Uma hora depois chega o segundo e nem bem se recompunha, o terceiro; tempo suficiente para os trabalhos de recebimento, um breve descanso enquanto tateiam e reconhecem o corpo e sons a partir desse novo ângulo e encontram as tetas. A vida se inicia aqui fora.

Não sei qual foi mais difícil de deixar: o ventre de minha mãe ou a casa de meus pais na juventude. Do primeiro sei o que contaram, mas busquei sair de casa desde cedo. Nesses dias o conforto, a segurança da família e a vontade de realizar as proezas imaginadas, eram os dois lados de uma gangorra.

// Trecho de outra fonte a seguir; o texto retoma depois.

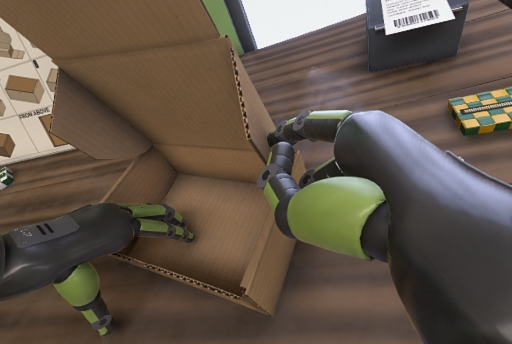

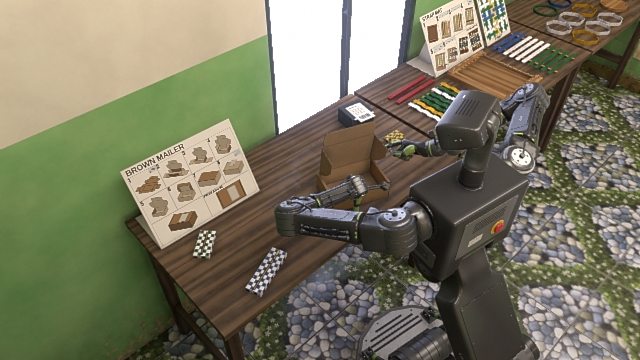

Passa do meio-dia e perco mais uma vez a contagem. As cores variam do creme ao negrume da mãe. Um grito fino e apanho o desgarrado ou desgarrada, não sei. Cheguei a perceber um “o que você pensa que está fazendo?” no olhar e devolvi ao mesmo lugar. Seguiu-se um muxoxo e as lambidas na cria.

À tardinha, deitada, arfando, apenas observa o movimento caótico dos sete ou oito ou nove em busca de uma teta. Ajudei a limpar, juntei, com a permissão devida, todos e todas – aproveitei e fiz uma contagem que defini confiável de nove nascidos – passei panos molhados, troquei por outros secos.

Nos dias seguintes os olhos se abrem. Será que pensam eu ser o pai? Afinal me viram depois da mãe. Limpo a sujeira após as mamadas, correm de mim a esconder sob a casinha de madeira no manejo, fitaram meu rosto, as fêmeas e o macho, sentados no momento que acertava a adoção deles. Confesso que acelerei o processo ou ficaria com todos.

Passados dois meses, resta um cocozinho aqui, um xixizinho ali; sobram latidos, grunhidos, garrafas plásticas amassadas; fujo das mordidas nos calcanhares e Amora brinca; lagartas e o gato correm do assédio. 

Paçoca, a primeira, ficou.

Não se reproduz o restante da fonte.